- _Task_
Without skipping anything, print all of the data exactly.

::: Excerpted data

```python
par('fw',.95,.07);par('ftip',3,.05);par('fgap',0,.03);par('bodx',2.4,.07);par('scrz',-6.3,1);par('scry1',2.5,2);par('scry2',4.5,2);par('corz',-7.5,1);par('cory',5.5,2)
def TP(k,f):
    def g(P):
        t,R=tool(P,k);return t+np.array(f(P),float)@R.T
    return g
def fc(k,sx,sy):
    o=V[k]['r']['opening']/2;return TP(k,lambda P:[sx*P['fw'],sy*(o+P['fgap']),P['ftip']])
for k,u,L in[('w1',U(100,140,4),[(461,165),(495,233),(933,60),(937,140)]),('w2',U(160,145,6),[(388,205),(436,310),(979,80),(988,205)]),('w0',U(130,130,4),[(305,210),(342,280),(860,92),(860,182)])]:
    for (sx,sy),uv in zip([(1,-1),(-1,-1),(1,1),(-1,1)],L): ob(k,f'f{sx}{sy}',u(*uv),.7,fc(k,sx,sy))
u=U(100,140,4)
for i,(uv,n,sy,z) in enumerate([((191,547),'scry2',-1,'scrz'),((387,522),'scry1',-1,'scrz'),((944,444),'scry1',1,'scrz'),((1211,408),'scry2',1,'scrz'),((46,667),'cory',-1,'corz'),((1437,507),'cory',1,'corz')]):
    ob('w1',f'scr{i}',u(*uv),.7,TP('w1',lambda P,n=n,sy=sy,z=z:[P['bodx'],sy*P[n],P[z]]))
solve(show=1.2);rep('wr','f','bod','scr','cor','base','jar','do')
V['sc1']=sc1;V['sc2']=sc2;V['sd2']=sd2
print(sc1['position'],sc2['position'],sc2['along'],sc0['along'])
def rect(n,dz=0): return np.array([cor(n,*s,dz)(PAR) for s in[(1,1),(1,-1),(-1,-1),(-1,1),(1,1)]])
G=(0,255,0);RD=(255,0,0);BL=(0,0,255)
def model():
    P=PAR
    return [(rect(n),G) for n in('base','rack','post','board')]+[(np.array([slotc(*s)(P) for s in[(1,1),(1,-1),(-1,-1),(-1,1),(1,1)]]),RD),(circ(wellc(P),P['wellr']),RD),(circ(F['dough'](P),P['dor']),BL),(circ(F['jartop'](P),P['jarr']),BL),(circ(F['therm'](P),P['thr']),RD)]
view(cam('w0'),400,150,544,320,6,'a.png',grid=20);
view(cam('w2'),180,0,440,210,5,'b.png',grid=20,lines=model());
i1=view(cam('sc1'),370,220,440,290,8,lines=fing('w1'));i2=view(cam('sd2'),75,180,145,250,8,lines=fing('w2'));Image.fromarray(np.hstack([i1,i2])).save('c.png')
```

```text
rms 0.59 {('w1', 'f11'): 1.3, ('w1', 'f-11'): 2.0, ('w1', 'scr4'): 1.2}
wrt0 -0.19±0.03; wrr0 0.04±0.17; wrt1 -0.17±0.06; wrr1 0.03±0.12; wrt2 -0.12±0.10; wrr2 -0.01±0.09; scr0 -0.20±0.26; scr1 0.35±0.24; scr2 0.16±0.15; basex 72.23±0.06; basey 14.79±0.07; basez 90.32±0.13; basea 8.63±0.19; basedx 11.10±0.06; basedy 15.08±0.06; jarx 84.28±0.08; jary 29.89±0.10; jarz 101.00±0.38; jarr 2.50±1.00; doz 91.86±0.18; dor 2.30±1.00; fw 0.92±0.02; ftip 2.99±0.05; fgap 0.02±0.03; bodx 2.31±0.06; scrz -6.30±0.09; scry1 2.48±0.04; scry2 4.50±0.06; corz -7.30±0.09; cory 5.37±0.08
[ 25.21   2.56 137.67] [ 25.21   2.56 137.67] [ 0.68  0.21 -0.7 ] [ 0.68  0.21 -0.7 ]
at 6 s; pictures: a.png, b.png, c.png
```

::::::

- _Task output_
```python
par('fw',.95,.07);par('ftip',3,.05);par('fgap',0,.03);par('bodx',2.4,.07);par('scrz',-6.3,1);par('scry1',2.5,2);par('scry2',4.5,2);par('corz',-7.5,1);par('cory',5.5,2)
def TP(k,f):
    def g(P):
        t,R=tool(P,k);return t+np.array(f(P),float)@R.T
    return g
def fc(k,sx,sy):
    o=V[k]['r']['opening']/2;return TP(k,lambda P:[sx*P['fw'],sy*(o+P['fgap']),P['ftip']])
for k,u,L in[('w1',U(100,140,4),[(461,165),(495,233),(933,60),(937,140)]),('w2',U(160,145,6),[(388,205),(436,310),(979,80),(988,205)]),('w0',U(130,130,4),[(305,210),(342,280),(860,92),(860,182)])]:
    for (sx,sy),uv in zip([(1,-1),(-1,-1),(1,1),(-1,1)],L): ob(k,f'f{sx}{sy}',u(*uv),.7,fc(k,sx,sy))
u=U(100,140,4)
for i,(uv,n,sy,z) in enumerate([((191,547),'scry2',-1,'scrz'),((387,522),'scry1',-1,'scrz'),((944,444),'scry1',1,'scrz'),((1211,408),'scry2',1,'scrz'),((46,667),'cory',-1,'corz'),((1437,507),'cory',1,'corz')]):
    ob('w1',f'scr{i}',u(*uv),.7,TP('w1',lambda P,n=n,sy=sy,z=z:[P['bodx'],sy*P[n],P[z]]))
solve(show=1.2);rep('wr','f','bod','scr','cor','base','jar','do')
V['sc1']=sc1;V['sc2']=sc2;V['sd2']=sd2
print(sc1['position'],sc2['position'],sc2['along'],sc0['along'])
def rect(n,dz=0): return np.array([cor(n,*s,dz)(PAR) for s in[(1,1),(1,-1),(-1,-1),(-1,1),(1,1)]])
G=(0,255,0);RD=(255,0,0);BL=(0,0,255)
def model():
    P=PAR
    return [(rect(n),G) for n in('base','rack','post','board')]+[(np.array([slotc(*s)(P) for s in[(1,1),(1,-1),(-1,-1),(-1,1),(1,1)]]),RD),(circ(wellc(P),P['wellr']),RD),(circ(F['dough'](P),P['dor']),BL),(circ(F['jartop'](P),P['jarr']),BL),(circ(F['therm'](P),P['thr']),RD)]
view(cam('w0'),400,150,544,320,6,'a.png',grid=20);
view(cam('w2'),180,0,440,210,5,'b.png',grid=20,lines=model());
i1=view(cam('sc1'),370,220,440,290,8,lines=fing('w1'));i2=view(cam('sd2'),75,180,145,250,8,lines=fing('w2'));Image.fromarray(np.hstack([i1,i2])).save('c.png')
```

```text
rms 0.59 {('w1', 'f11'): 1.3, ('w1', 'f-11'): 2.0, ('w1', 'scr4'): 1.2}
wrt0 -0.19±0.03; wrr0 0.04±0.17; wrt1 -0.17±0.06; wrr1 0.03±0.12; wrt2 -0.12±0.10; wrr2 -0.01±0.09; scr0 -0.20±0.26; scr1 0.35±0.24; scr2 0.16±0.15; basex 72.23±0.06; basey 14.79±0.07; basez 90.32±0.13; basea 8.63±0.19; basedx 11.10±0.06; basedy 15.08±0.06; jarx 84.28±0.08; jary 29.89±0.10; jarz 101.00±0.38; jarr 2.50±1.00; doz 91.86±0.18; dor 2.30±1.00; fw 0.92±0.02; ftip 2.99±0.05; fgap 0.02±0.03; bodx 2.31±0.06; scrz -6.30±0.09; scry1 2.48±0.04; scry2 4.50±0.06; corz -7.30±0.09; cory 5.37±0.08
[ 25.21   2.56 137.67] [ 25.21   2.56 137.67] [ 0.68  0.21 -0.7 ] [ 0.68  0.21 -0.7 ]
at 6 s; pictures: a.png, b.png, c.png
```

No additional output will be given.